Our taxi driver loves a leader who licks the asses of dictators that represent the opposite of American values; who publicly stampedes his Attorney General to go after political opponents; who publicly disagrees with the findings of his own intelligence agencies; who calls his political opponents names such as “Crooked Hillary” and “Sleepy Joe”; who tried to build a wall at his neighbour’s doorstep; who rejected the advice of medical experts in a pandemic; called his government’s top infectious diseases expert an idiot and a disaster; described the media, which the constitution specifically enjoined to hold all branches of government accountable, as enemies of the people; who denigrated his country’s electoral system just because he was losing; and who refused to concede, as his predecessors did for generations.
When a scuffle occurred between white supremacists and people proclaiming racial equality, Trump said “there are good people on both sides.” Now, if Muhammadu Buhari said after a clash between soldiers and Boko Haram that there are good people on both sides, our friend in Onitsha would shout blue murder.
Another Onitsha demonstrator said Trump defends Christians all over the world. Well, there is something called hypocrisy. Obasanjo made a distinction between shari’a and political shari’a. In his four years as president, Trump never attended Sunday church service. On the other hand Jimmy Carter, who regularly attended church on Sundays and was a lay Southern Baptist minister, never claimed to be defending Christians across the world. Instead, Carter’s first foreign policy priority when he took over in January 1977 was to defend human rights all over the world. Particularly in the Soviet bloc; that too was hypocritical because US overlooked human rights abuses in pro-US right wing dictatorships.

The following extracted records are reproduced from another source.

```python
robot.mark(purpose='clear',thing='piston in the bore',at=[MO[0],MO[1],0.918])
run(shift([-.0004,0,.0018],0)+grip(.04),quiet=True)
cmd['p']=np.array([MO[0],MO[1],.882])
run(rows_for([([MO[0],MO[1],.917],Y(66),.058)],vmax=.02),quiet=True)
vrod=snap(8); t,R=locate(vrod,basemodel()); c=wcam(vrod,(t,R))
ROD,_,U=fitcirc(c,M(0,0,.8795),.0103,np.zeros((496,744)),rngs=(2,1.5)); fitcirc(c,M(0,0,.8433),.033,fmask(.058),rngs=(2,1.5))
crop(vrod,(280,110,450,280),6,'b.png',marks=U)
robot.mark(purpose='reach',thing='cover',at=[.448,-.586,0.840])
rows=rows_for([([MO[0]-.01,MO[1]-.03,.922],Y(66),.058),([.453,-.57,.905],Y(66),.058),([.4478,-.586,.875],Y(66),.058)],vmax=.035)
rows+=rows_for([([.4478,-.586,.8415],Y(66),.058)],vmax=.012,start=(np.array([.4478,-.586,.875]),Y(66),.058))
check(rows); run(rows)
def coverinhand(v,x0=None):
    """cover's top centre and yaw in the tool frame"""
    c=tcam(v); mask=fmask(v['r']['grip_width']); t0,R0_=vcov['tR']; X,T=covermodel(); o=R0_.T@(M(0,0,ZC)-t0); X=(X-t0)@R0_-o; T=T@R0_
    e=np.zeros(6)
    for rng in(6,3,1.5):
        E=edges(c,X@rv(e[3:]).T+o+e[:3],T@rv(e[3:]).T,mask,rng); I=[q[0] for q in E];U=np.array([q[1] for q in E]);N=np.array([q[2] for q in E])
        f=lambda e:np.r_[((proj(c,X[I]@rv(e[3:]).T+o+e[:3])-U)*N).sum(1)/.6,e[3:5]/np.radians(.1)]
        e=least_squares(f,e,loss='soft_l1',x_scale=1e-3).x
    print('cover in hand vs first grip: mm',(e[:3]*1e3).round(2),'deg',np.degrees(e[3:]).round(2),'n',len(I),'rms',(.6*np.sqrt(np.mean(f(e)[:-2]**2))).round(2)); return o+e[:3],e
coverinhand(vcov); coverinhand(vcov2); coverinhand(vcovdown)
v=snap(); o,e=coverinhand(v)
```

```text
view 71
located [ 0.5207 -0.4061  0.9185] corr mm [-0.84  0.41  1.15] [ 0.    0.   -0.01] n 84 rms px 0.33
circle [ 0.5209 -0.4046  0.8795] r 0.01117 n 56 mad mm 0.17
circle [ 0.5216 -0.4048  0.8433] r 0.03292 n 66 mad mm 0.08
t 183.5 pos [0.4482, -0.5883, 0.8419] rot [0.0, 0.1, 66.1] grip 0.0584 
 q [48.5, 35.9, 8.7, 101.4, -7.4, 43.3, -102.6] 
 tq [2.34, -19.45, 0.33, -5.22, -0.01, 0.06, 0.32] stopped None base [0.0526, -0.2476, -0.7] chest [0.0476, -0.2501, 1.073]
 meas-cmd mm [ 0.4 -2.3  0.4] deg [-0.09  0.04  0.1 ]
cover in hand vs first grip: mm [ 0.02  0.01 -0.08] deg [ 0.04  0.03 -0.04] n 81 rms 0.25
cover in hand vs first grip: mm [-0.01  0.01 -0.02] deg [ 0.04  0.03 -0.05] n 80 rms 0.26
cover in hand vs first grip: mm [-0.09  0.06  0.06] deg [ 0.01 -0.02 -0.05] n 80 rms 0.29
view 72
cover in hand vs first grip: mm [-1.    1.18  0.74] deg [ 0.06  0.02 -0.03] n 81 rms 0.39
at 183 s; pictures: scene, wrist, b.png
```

Donald Trump’s conduct suddenly made Nigerian politics to look respectable. He declared even before the election that it was going to be rigged because opinion polls indicated that he would lose. His grouse was that many states allowed mail-in ballots, meant to avoid congestion during a pandemic. Trump refused to concede, filed many frivolous court cases and indicated that he might not relinquish the White House. Nigeria should impose visa restrictions on this man for endangering America’s democracy.